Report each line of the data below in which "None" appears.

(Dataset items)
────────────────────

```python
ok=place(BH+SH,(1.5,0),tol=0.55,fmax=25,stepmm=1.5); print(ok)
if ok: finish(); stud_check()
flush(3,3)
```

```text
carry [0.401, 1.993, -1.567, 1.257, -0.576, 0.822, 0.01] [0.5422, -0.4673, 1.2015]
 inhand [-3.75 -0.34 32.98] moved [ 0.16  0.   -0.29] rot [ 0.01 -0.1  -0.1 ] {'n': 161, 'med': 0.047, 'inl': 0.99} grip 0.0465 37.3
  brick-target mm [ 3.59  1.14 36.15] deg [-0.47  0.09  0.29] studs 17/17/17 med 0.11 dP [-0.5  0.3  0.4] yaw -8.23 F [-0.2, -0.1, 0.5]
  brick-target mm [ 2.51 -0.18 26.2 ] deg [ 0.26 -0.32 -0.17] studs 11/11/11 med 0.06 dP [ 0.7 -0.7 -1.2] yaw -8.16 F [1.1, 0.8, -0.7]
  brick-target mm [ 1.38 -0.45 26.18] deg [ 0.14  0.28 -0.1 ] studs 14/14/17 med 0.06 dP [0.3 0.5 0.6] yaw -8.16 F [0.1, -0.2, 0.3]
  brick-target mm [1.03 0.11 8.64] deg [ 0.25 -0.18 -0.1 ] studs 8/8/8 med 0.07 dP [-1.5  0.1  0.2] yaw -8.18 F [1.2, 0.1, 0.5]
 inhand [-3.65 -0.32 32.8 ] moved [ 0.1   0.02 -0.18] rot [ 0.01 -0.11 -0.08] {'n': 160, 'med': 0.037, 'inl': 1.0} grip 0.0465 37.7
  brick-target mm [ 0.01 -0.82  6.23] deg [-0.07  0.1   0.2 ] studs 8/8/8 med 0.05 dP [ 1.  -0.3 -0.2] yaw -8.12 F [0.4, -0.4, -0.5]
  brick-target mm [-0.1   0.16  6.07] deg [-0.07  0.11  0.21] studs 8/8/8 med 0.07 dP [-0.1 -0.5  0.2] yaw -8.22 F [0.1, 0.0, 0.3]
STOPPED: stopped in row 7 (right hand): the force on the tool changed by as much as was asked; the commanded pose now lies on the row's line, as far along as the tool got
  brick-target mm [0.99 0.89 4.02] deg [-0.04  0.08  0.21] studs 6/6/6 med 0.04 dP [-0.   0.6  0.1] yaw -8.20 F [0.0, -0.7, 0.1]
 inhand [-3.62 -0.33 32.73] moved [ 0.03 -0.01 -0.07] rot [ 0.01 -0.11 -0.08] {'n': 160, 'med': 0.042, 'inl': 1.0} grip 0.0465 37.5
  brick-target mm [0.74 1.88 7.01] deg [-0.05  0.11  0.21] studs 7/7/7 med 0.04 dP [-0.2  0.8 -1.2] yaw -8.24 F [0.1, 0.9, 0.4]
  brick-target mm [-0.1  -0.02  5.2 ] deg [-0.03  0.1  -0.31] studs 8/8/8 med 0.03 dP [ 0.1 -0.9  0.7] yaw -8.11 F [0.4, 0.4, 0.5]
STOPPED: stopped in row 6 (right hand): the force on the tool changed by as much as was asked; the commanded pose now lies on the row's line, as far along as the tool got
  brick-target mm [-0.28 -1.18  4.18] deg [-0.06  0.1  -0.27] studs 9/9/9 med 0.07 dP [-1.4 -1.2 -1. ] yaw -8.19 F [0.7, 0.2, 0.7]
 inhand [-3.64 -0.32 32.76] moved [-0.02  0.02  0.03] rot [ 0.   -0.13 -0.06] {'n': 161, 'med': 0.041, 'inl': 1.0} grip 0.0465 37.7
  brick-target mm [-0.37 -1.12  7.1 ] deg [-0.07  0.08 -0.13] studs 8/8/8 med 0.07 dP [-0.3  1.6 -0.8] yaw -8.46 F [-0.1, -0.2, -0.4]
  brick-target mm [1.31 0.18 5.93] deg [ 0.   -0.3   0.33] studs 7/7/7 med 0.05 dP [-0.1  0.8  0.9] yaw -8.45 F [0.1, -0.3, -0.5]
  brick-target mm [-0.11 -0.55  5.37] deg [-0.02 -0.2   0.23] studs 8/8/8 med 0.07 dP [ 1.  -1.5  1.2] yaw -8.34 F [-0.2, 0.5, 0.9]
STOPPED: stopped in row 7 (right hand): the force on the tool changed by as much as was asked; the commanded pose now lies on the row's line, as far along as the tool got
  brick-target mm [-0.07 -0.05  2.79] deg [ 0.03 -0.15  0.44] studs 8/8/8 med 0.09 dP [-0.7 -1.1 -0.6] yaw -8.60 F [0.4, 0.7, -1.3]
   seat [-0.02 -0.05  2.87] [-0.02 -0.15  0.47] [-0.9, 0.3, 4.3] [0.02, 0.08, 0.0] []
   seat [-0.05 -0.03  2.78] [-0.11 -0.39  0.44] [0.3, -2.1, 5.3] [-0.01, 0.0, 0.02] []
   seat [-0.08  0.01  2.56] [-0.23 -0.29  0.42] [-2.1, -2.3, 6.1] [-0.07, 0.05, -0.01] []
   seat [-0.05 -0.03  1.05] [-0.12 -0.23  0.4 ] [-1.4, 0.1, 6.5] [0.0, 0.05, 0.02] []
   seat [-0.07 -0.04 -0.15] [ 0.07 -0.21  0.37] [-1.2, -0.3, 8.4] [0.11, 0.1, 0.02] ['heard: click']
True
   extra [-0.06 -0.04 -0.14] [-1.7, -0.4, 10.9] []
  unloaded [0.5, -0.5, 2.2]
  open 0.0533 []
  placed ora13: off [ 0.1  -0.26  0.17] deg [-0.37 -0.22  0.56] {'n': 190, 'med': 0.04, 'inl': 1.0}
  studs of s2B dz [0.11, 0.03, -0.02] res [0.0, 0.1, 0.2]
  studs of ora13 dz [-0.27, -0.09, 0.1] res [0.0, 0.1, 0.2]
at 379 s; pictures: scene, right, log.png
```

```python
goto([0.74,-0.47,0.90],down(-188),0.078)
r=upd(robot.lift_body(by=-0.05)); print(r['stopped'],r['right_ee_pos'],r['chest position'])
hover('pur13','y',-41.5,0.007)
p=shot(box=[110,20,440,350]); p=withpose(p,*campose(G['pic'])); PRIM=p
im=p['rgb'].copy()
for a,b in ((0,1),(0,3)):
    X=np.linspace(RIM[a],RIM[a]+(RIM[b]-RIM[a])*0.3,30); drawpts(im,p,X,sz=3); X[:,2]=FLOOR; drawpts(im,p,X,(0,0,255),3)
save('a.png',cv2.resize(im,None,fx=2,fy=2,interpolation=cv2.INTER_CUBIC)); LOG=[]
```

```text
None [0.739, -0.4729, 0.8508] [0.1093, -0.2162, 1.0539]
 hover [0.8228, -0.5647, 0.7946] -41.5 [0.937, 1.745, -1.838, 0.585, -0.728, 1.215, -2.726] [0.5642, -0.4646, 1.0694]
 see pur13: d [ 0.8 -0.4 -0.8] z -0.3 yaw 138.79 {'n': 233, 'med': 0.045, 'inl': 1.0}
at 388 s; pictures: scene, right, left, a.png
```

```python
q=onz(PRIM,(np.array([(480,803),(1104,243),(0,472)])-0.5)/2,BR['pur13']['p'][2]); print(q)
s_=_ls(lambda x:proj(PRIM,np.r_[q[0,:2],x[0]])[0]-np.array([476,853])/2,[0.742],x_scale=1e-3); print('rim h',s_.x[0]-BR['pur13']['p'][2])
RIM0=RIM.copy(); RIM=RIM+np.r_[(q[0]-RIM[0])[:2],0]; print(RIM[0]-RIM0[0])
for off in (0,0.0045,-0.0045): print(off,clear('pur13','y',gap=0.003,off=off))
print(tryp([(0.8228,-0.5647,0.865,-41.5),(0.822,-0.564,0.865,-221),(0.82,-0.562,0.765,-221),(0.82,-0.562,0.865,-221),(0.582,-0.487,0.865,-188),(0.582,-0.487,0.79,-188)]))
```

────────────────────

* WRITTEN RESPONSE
save('a.png',cv2.resize(im,None,fx=2,fy=2,interpolation=cv2.INTER_CUBIC)); LOG=[]
None [0.739, -0.4729, 0.8508] [0.1093, -0.2162, 1.0539]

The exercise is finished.